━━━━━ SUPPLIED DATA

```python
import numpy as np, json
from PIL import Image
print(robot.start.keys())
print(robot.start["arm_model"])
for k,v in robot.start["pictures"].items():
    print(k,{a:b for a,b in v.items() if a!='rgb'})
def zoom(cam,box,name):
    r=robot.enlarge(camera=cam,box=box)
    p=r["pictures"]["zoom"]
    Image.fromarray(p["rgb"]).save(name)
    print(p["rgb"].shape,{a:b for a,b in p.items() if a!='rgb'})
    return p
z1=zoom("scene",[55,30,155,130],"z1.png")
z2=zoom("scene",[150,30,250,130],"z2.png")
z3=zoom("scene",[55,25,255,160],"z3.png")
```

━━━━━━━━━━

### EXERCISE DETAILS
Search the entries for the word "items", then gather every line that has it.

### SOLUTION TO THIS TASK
for k,v in robot.start["pictures"].items():
    print(k,{a:b for a,b in v.items() if a!='rgb'})
    print(p["rgb"].shape,{a:b for a,b in p.items() if a!='rgb'})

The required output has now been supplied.